Gentlemen, start your cummerbunds.
NASCAR held its annual awards ceremony at Wynn Las Vegas on Friday night, and it's times like this when one thinks of the old comedian George Gobel.
Gobel had the misfortune to be a guest on "The Tonight Show" years ago after Bob Hope had knocked 'em dead. It was a tough act to follow -- kids, ask your grandfather or the soldiers at a USO show -- and there simply was no way Gobel could measure up.
"Johnny," he said, taking his seat alongside his venerable host, "do you ever get the feeling that the world was a tuxedo, and you were a pair of brown shoes?"
The best stock-car drivers in the world got all gussied up again Friday night. I saw a lot of tuxedos on the red carpet. I did not see a single pair of brown shoes.
Shoes were shined, lapels were notched, cuffs were linked. It appeared Tony Stewart, the man of the hour, had at least attempted to shave. On Thursday.
Even the crew chiefs had scrubbed the grease from under their fingernails.
NASCAR, it turns out, cleans up better than Courtney Love.
You can take the boy out of the country ... and you can also take the country out of the boy.
When Jeff Gordon broke into NASCAR, he had a mustache and a mullet. Now he wears Armani suits and has a long-legged wife who is taller than he is.
Carl Edwards has posed for magazines without his shirt. I'll bet Cale Yarborough never did that.
Expensive haircut. Perfect teeth. Married to a "10." Not a Bristol "10" or a Darlington "10." A Las Vegas "10." When I told Edwards he looked sartorially splendid, he smiled and said "Yeah." He knew what that meant.
Kurt Busch also looked comfortable in his tuxedo.
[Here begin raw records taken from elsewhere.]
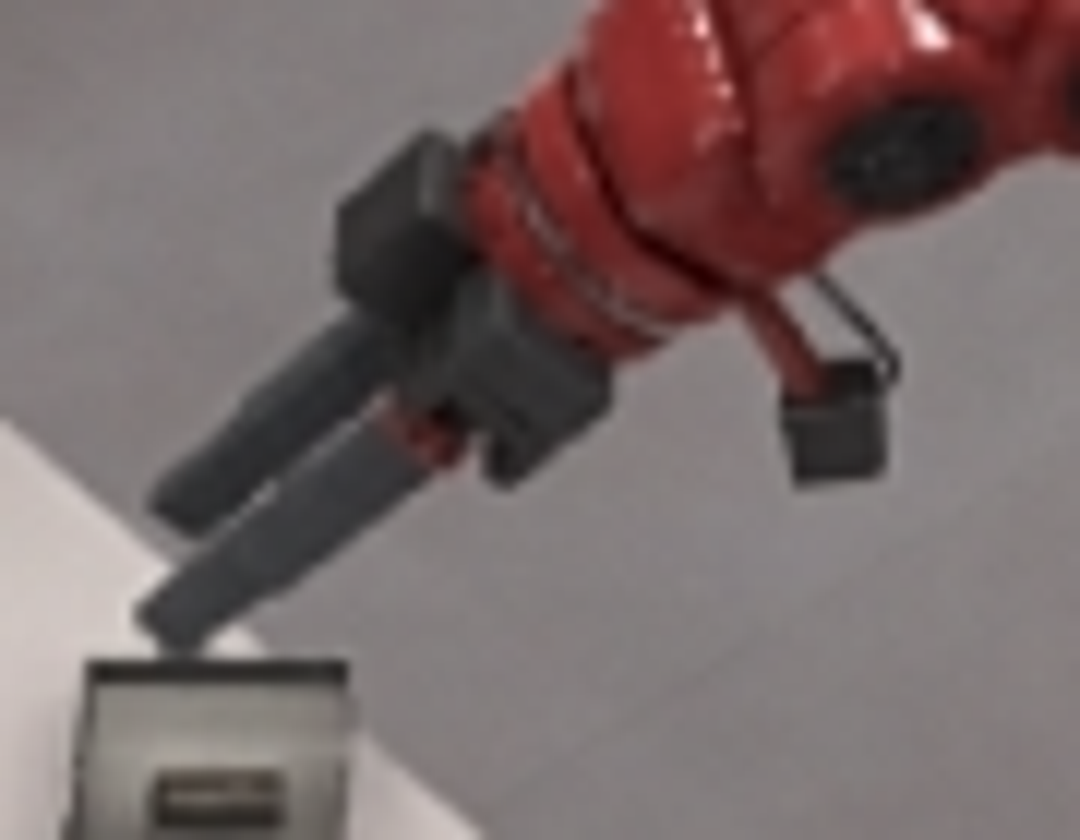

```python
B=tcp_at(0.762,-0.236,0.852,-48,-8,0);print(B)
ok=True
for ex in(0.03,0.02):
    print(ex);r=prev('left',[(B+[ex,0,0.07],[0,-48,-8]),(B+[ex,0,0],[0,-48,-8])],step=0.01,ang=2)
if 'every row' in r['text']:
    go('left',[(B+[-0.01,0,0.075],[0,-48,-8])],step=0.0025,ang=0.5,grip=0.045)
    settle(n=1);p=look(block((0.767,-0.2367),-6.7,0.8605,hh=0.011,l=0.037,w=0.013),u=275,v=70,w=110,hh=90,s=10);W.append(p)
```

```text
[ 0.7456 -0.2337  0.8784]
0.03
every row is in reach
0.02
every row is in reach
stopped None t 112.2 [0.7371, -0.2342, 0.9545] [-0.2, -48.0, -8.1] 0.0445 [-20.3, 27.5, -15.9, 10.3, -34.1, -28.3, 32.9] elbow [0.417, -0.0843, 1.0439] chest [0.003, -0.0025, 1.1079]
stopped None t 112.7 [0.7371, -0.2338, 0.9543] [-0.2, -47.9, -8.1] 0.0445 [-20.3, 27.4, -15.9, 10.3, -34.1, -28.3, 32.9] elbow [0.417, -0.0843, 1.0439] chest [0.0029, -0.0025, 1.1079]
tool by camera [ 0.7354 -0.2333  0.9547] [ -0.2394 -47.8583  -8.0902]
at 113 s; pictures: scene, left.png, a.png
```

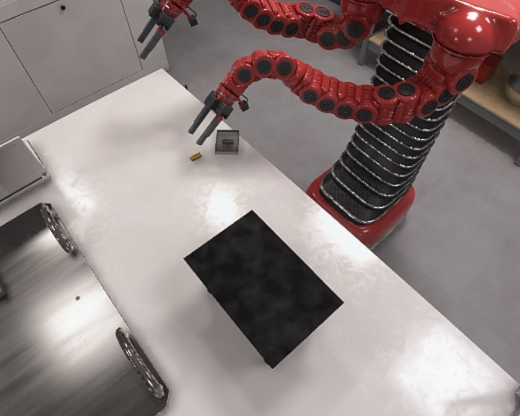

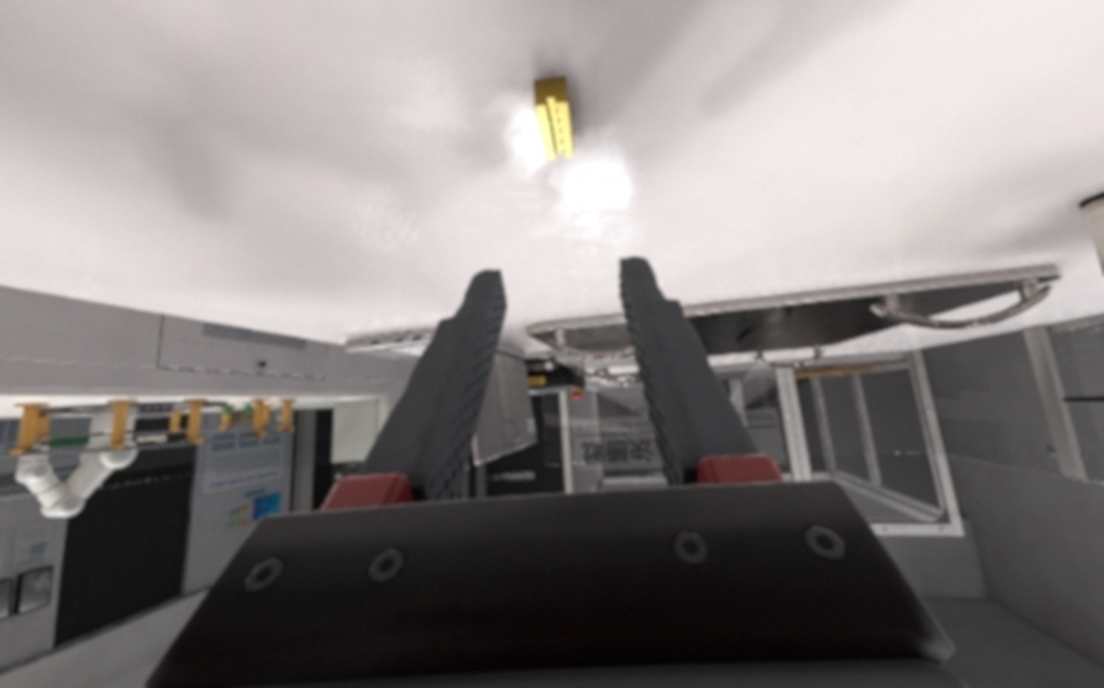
The Las Vegas native was the only driver sporting the traditional dinner jacket bow tie. Wit. Charm. Savoir faire. At least away from the track.
Busch looked like a secret agent. Busch, Kurt Busch. Now all he needs is for Q to make him a silencer for those interviews on pit road.
All in all, the red carpet was about as eventful as one of those races on the 1.5-mile ovals. Not a lot of action. Jimmie Johnson kept stepping on the train of wife Chandra's dress; Dale Earnhardt Jr. actually does have a girlfriend (her name is Amy Reiman, and she is gorgeous); Jordan Fish, Denny Hamlin's date, had a slit up her dress that would not have passed tech inspection (not that anybody was complaining); and Brad Keselowski, the Eddie Haskell of NASCAR -- cocky and arrogant but in a likable way -- arrived without a date.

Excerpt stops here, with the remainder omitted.